I tested the newly added Input Debugger features myself now, and think it is priceless. The only wish I would have is to name target/ Polling Frequency with a bit more clarity or adding an explanation with a small text underneath, or a hover textbox? For me the meaning wasn't clear initially (your live demo on friday was very helpful) - also for the restrictions eg when n/a shows up and what this means.
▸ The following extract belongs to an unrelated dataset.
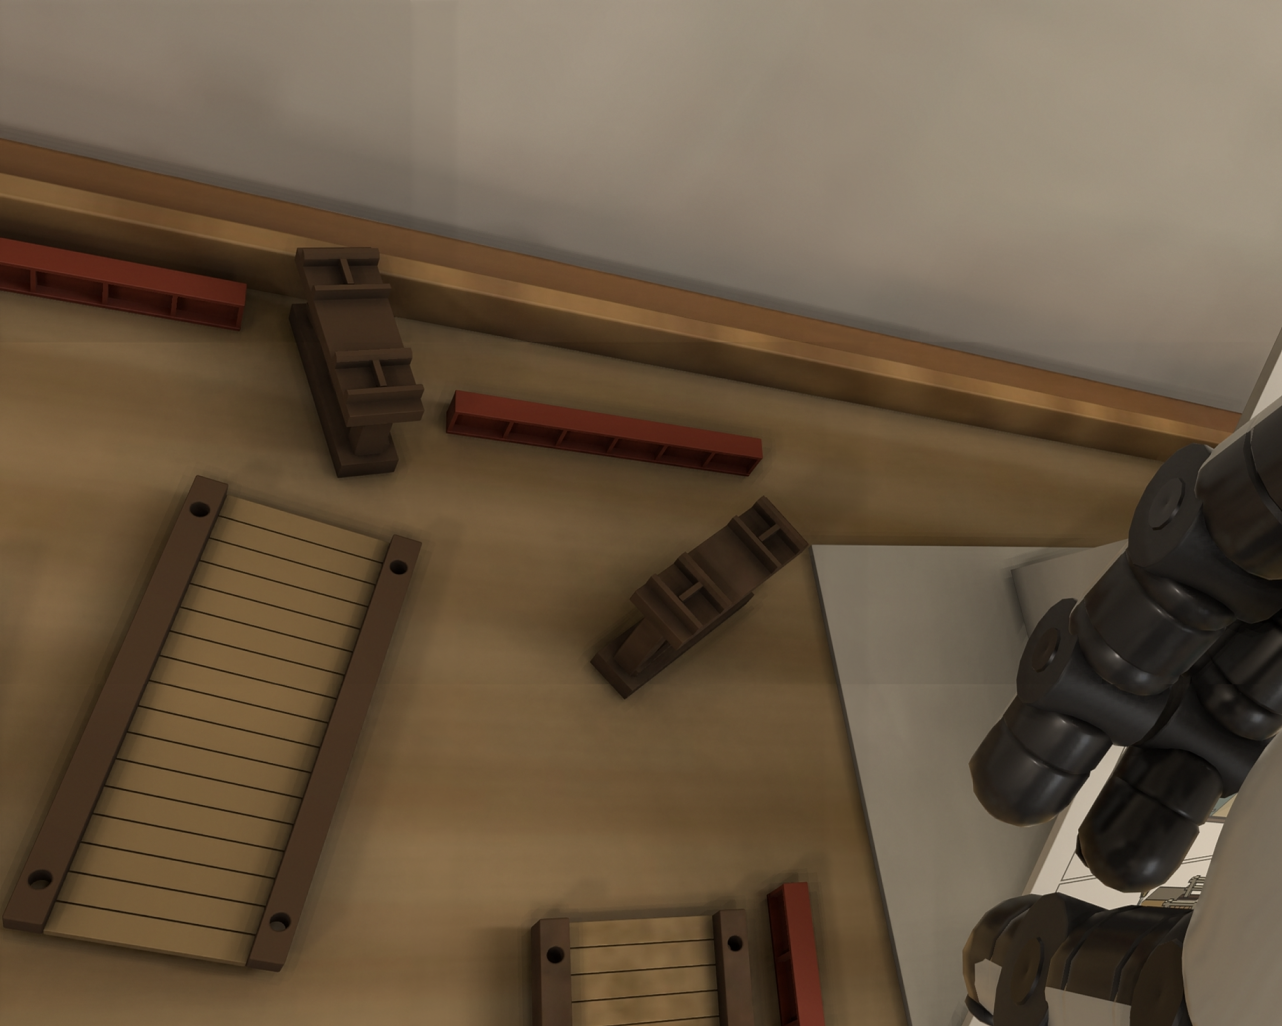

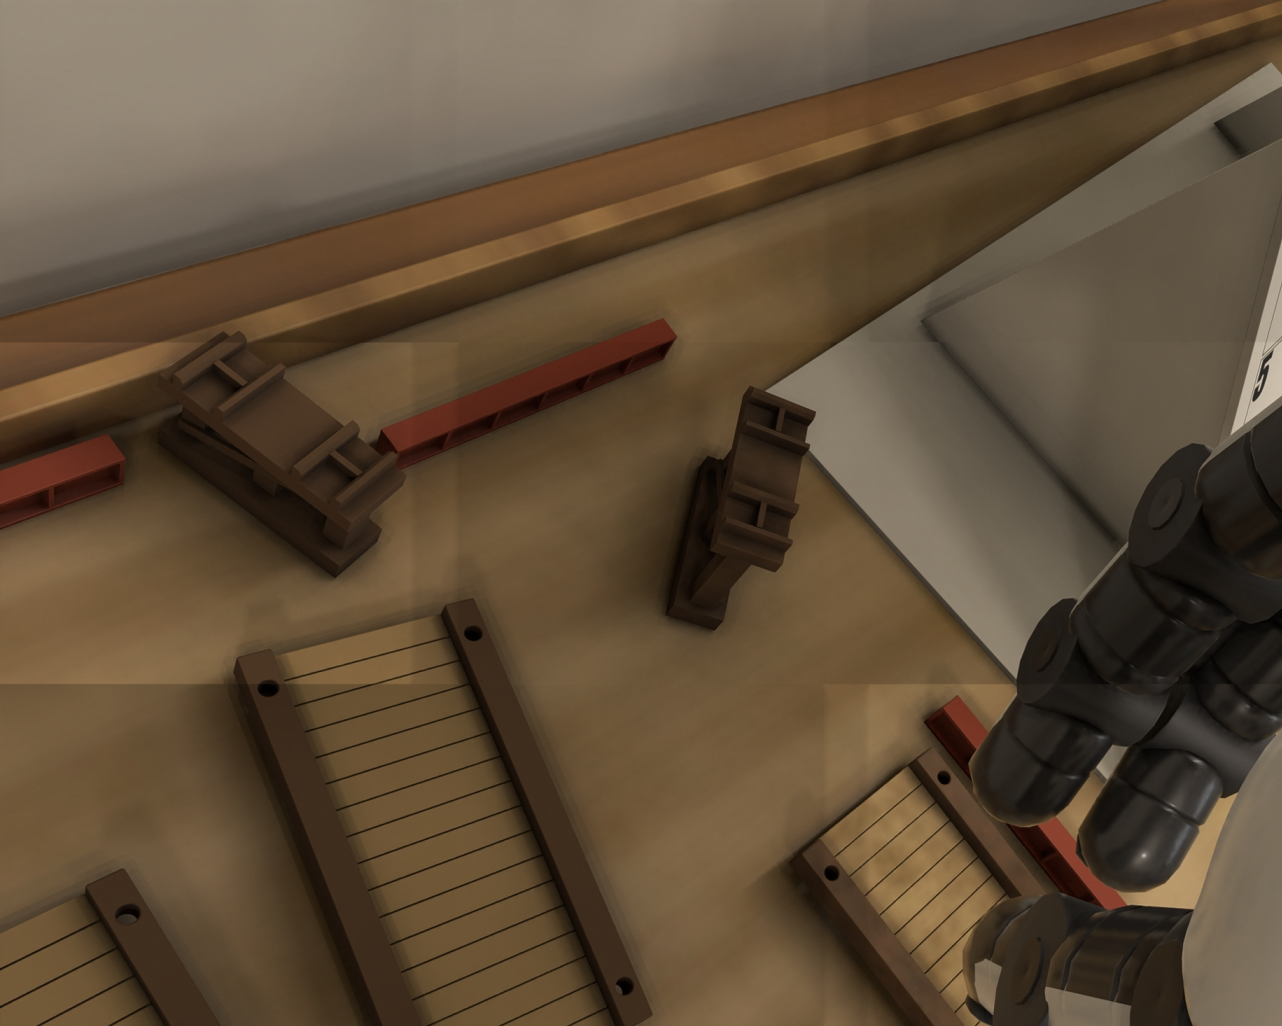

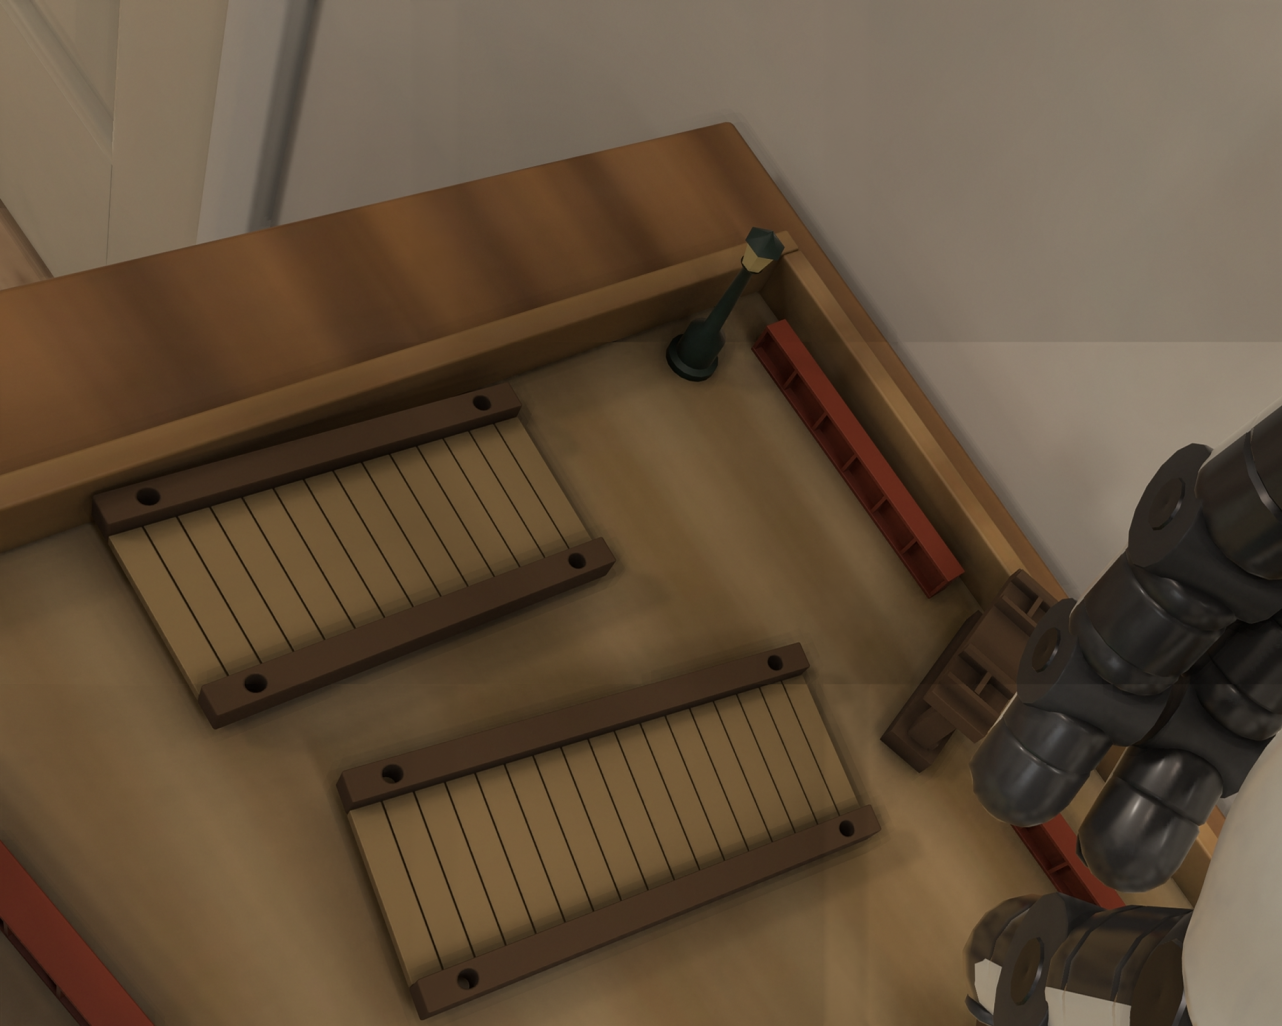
I agree, the UI layout isn't very helpful, maybe I should try revisit the IMGUI design here to at least make it a bit better (I think the debugger window is overpopulated to begin with, contains a mix of static and dynamic data and should likely be split into multiple windows and/or perspectives).

Regarding the N/A and Target polling rate I would propose the following:

  • Add a new IOCTL command allowing to query whether a device is subject for polling or not. If it's not, there is no point in showing Polling Frequency. This would be trivial if done on module level and could even be a flag. Will investigate.
  • Only show target if the device responds that it has a device-specific target frequency. This will only show something for sensors currently. In the future I hope all devices can be device-specific.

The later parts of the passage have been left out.